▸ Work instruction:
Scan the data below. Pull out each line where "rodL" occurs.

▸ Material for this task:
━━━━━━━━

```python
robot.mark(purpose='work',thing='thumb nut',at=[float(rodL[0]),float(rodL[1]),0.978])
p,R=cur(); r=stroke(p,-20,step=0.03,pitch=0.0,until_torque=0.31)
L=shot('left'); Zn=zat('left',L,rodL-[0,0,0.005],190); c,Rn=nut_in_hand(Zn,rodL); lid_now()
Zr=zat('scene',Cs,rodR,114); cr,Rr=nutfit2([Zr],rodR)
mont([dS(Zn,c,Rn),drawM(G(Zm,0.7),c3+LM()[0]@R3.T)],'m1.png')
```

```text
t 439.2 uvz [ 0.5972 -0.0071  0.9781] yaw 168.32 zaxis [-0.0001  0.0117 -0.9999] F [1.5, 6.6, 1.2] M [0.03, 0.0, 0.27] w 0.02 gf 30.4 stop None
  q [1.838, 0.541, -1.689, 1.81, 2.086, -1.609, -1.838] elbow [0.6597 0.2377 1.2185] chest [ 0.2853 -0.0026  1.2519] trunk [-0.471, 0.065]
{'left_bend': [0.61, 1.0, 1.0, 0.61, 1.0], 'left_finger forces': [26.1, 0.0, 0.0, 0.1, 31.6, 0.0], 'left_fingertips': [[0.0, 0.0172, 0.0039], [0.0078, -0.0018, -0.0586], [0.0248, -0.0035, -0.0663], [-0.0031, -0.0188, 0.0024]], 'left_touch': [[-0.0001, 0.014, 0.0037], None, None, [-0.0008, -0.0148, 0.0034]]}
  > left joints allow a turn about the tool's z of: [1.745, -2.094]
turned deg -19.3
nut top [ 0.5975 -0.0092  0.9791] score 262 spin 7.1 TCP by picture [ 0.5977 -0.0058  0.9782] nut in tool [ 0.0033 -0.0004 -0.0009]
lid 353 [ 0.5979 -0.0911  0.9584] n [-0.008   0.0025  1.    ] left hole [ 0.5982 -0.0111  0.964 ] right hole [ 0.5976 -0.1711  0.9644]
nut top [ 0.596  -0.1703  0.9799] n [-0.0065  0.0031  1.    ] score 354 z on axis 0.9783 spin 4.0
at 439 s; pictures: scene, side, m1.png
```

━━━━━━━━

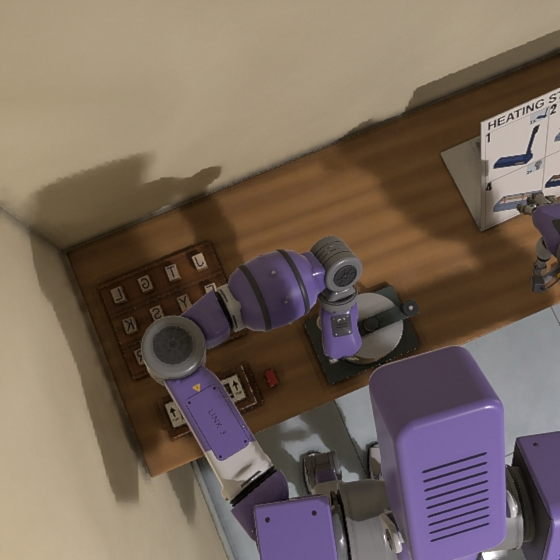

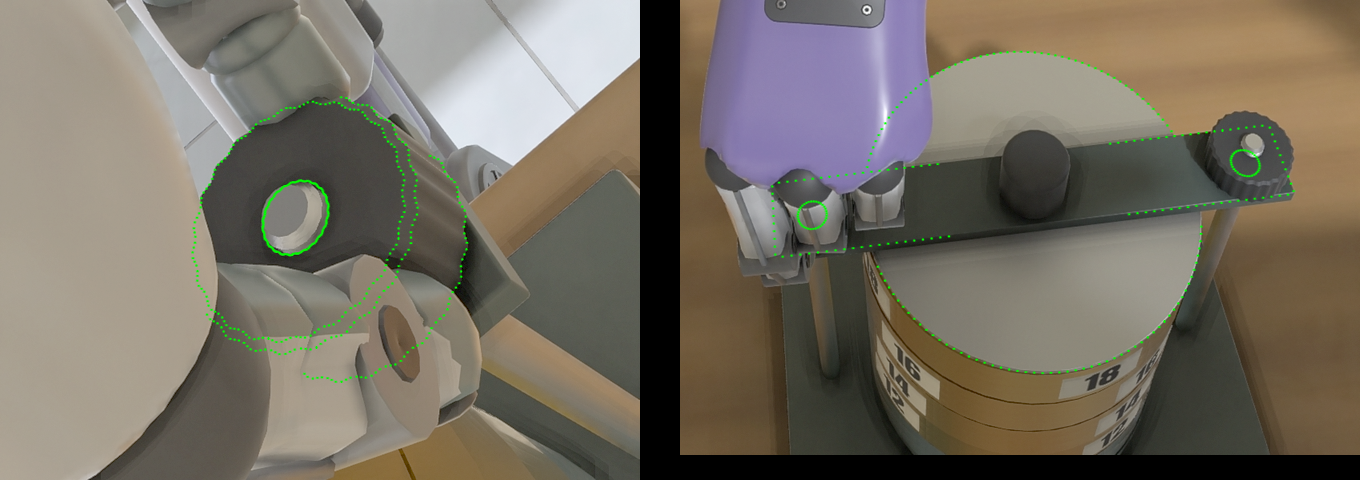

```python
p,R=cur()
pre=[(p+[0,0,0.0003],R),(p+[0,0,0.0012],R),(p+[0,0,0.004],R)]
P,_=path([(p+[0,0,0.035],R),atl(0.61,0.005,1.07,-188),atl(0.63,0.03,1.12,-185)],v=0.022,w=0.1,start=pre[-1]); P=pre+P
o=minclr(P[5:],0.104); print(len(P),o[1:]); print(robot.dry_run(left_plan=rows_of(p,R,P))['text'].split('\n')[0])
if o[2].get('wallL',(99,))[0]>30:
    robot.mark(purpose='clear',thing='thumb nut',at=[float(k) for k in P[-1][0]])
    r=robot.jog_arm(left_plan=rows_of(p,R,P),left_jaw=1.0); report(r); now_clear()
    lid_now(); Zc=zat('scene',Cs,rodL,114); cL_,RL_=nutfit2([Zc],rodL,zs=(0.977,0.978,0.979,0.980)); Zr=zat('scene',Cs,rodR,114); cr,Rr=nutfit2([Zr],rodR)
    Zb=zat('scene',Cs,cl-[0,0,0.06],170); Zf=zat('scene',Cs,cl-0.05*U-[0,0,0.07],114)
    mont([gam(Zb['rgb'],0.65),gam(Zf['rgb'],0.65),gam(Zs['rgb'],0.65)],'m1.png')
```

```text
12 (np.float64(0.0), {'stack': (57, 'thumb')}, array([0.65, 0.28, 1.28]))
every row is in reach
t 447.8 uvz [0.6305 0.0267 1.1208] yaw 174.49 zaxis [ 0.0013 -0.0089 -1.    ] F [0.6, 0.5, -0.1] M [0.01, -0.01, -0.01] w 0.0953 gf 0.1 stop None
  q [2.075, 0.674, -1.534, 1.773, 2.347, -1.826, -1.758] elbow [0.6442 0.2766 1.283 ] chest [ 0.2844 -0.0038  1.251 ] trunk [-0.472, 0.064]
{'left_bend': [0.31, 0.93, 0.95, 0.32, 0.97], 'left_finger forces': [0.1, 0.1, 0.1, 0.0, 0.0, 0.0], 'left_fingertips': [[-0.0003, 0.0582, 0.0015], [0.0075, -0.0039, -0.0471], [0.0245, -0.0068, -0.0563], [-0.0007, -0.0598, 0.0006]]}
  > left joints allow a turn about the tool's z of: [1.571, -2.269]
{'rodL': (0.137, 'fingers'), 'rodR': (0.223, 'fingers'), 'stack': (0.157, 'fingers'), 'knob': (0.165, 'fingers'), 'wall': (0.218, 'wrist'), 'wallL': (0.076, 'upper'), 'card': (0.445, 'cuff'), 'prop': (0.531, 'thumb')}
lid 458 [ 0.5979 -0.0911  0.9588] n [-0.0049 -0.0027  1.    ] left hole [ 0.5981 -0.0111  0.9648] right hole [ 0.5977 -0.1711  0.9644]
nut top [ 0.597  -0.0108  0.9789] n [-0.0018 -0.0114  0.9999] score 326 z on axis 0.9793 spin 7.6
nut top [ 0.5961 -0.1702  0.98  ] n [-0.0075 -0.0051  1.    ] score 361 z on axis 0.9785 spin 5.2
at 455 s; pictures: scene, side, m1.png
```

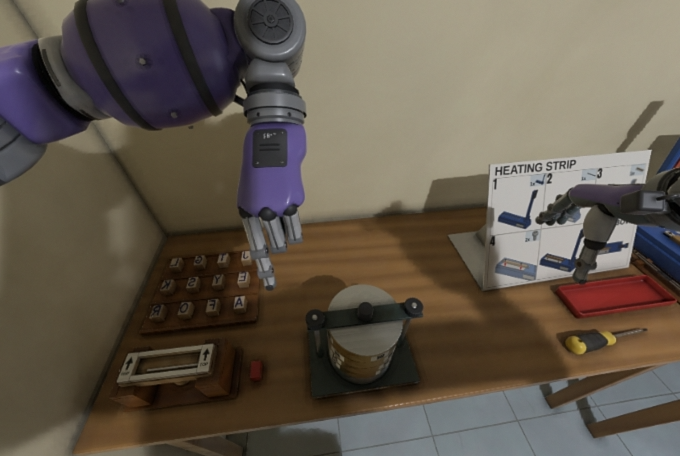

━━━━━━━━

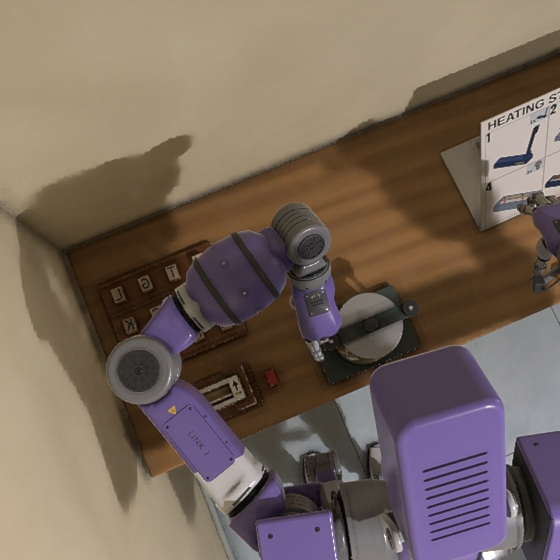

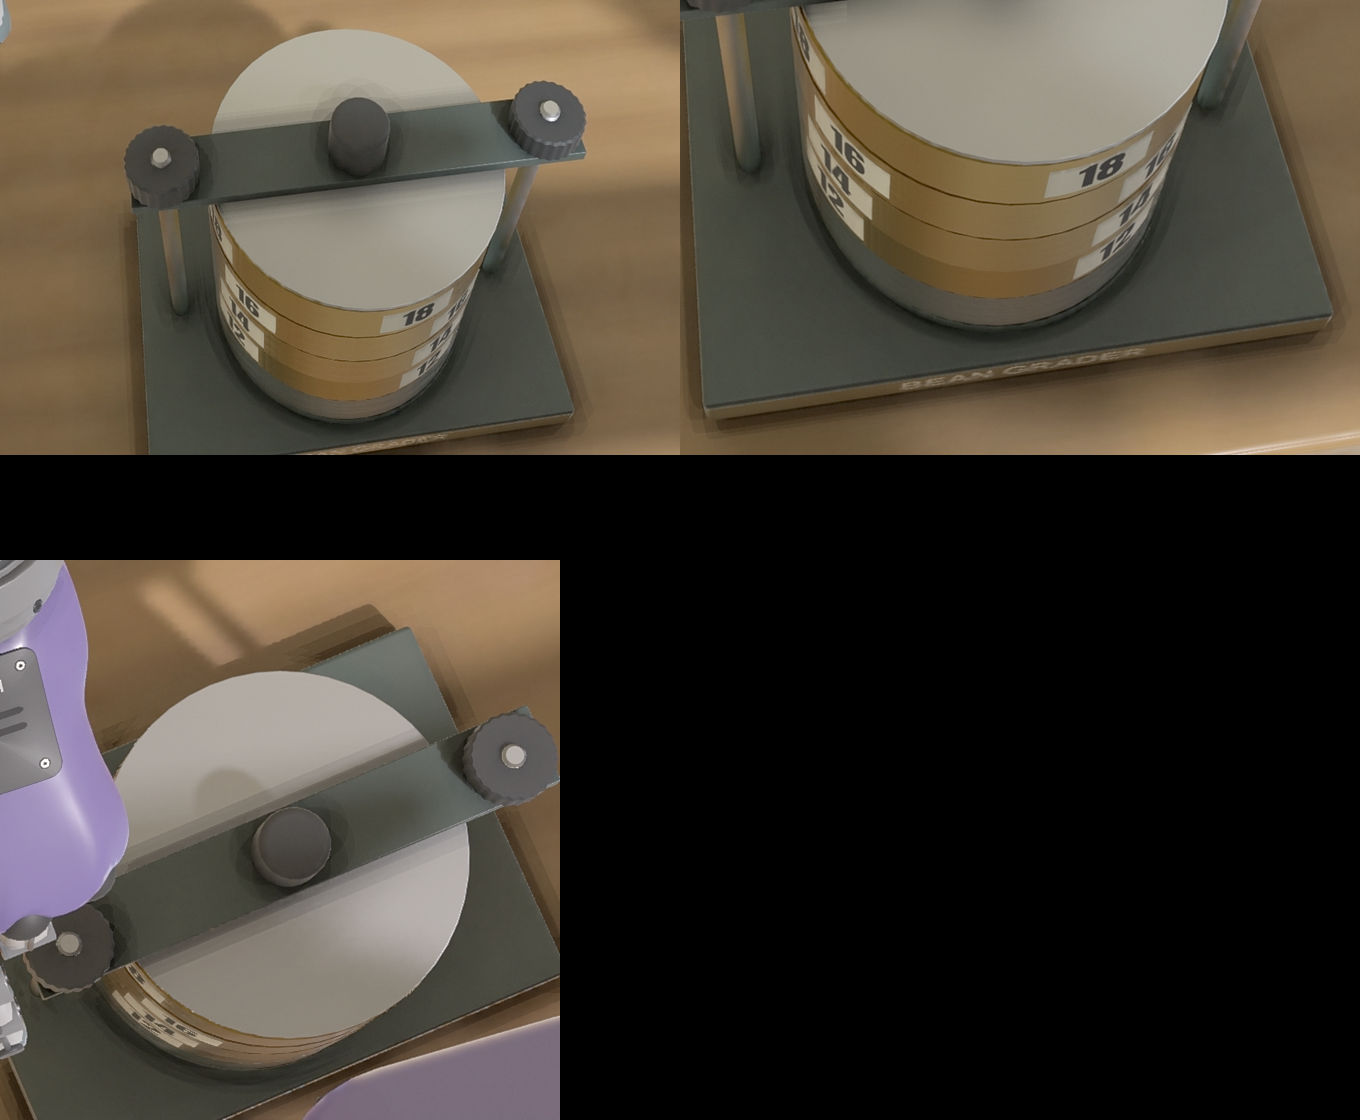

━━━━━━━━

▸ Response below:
robot.mark(purpose='work',thing='thumb nut',at=[float(rodL[0]),float(rodL[1]),0.978])
L=shot('left'); Zn=zat('left',L,rodL-[0,0,0.005],190); c,Rn=nut_in_hand(Zn,rodL); lid_now()
    lid_now(); Zc=zat('scene',Cs,rodL,114); cL_,RL_=nutfit2([Zc],rodL,zs=(0.977,0.978,0.979,0.980)); Zr=zat('scene',Cs,rodR,114); cr,Rr=nutfit2([Zr],rodR)
{'rodL': (0.137, 'fingers'), 'rodR': (0.223, 'fingers'), 'stack': (0.157, 'fingers'), 'knob': (0.165, 'fingers'), 'wall': (0.218, 'wrist'), 'wallL': (0.076, 'upper'), 'card': (0.445, 'cuff'), 'prop': (0.531, 'thumb')}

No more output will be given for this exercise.